Die Technik macht unser Leben ja um so vieles einfacher. Was musste es für unsere Groß- und Urgroßmütter für ein fürchterlicher Aufwand gewesen sein, Wäsche zu waschen oder Teppiche auszuklopfen, ganz zu schweigen davon, dass man vorher vermutlich noch das halbe Zimmer aus- und später wieder einräumen musste, um überhaupt an die Teppiche zu gelangen. Heute stopft man seine Wäsche in die Maschine, drückt ein paar Knöpfe – und beschwert sich darüber, dass man seine Hemden und Socken auch noch selber aufhängen muss. Und Teppichklopfer sind vermutlich schon lange aus den Haushalten verschwunden, es sei denn, rabiate Ehefrauen jagen damit noch immer hinter ihren Männern her.

Wir können heute sehr viele Dinge gewissermaßen nebenbei erledigen – und muten uns daher immer mehr zu. Das Resultat ist Stress und das schlechte Gefühl am Abend, wieder mal nur die Hälfte dessen geschafft zu haben, was man erledigen wollte. So wollte ich am Wochenende auch eine Auftragsarbeit erledigen, am neuen Buch schreiben, die Kritiken zu den Filmen verfassen, die ich vergangene Woche gesehen habe, und endlich mal das Unkraut im Garten jäten. „Nur noch eben schnell die Welt retten…“

Geschafft habe ich nur die Hälfte, das Unkraut steht immer noch, dafür war ich gestern auf einer netten Party und die Kritiken… Nun, hier ist zumindest mal die erste:

Godzilla

Joe (Bryan Cranston) und Sandra Brody (Juliette Binoche) arbeiten in einem japanischen Kernkraftwerk, als es zu einem rätselhaften wie schwerwiegenden Zwischenfall kommt, bei dem Sandra stirbt. Jahre später: Ihr Sohn Ford (Aaron Taylor-Johnson) ist inzwischen erwachsen und selbst Vater, als Joe in Japan verhaftet wird, weil er in das Sperrgebiet rund um seine frühere Wirkungsstätte eingedrungen ist. Ford reist zu ihm, obwohl er von den Verschwörungstheorien seines Vaters nichts wissen will. Aber Joe ist davon überzeugt, dass etwas Unheimliches auf dem angeblich verseuchten Gelände des AKW vor sich geht…

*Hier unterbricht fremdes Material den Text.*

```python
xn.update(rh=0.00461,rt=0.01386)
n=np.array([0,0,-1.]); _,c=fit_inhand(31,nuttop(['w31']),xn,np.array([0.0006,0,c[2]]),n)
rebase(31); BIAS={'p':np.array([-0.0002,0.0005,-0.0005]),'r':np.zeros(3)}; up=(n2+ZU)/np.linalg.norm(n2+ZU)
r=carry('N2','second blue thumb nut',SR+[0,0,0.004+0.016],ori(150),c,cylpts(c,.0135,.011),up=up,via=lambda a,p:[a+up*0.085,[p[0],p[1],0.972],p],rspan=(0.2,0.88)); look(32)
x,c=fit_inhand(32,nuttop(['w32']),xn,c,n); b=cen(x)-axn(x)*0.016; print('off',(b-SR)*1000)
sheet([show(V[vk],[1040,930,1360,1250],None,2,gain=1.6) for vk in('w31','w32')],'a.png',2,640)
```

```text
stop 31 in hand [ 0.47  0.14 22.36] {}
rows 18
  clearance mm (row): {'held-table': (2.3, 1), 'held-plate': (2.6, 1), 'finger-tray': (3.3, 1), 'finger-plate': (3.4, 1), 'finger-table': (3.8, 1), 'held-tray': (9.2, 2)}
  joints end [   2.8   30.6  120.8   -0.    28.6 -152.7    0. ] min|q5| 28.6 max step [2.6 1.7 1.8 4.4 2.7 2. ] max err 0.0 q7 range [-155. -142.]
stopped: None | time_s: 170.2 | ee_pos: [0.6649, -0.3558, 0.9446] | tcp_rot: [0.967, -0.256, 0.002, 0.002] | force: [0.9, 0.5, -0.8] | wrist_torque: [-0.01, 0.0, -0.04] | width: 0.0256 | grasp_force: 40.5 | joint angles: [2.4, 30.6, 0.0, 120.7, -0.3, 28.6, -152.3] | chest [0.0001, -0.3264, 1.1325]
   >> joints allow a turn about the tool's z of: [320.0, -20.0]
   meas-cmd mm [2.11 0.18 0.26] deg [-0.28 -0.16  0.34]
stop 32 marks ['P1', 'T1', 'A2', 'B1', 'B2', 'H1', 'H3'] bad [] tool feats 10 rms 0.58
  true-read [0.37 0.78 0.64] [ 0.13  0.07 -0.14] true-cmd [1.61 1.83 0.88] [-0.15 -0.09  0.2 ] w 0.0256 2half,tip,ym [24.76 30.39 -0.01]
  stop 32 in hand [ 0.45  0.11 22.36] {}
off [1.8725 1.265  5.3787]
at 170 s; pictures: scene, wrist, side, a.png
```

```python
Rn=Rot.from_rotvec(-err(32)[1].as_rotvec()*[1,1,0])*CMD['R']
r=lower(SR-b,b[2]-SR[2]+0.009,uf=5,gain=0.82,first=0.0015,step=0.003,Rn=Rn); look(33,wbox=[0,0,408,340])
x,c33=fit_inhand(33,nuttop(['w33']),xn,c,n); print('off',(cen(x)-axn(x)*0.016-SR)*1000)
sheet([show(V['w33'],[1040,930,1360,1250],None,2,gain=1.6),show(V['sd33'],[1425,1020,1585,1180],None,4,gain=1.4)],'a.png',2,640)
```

In Roland Emmerichs Version von Godzilla von 1998 war alles noch recht simpel: Die Riesenechse ist aufgrund der vielen Atomtests im Pazifikraum mutiert, damit letztendlich menschgemacht oder zumindest die Folge ungezügelten menschlichen Handelns, das keinen Respekt vor der Natur kennt. Zivilisationskritik mit dem Holzhammer. Gareths Edwards Version erscheint jedoch wesentlich vielschichtiger. Hier taucht Godzilla nicht einfach als Schrecken des atomaren Zeitalters auf, sondern ist älter als jede menschliche Zivilisation. Und er ist nicht allein, denn die Menschen haben zwei weitere Monster aus grauer Vorzeit entdeckt und geweckt, die nun unsere Welt heimsuchen, gigantische Fledermäuse, Mutos genannt, die radioaktives Material in Energie und damit Nahrung umwandeln. Sie stellen die eigentliche Bedrohung dar – und Godzilla ist die Antwort, die Mutter Natur gibt.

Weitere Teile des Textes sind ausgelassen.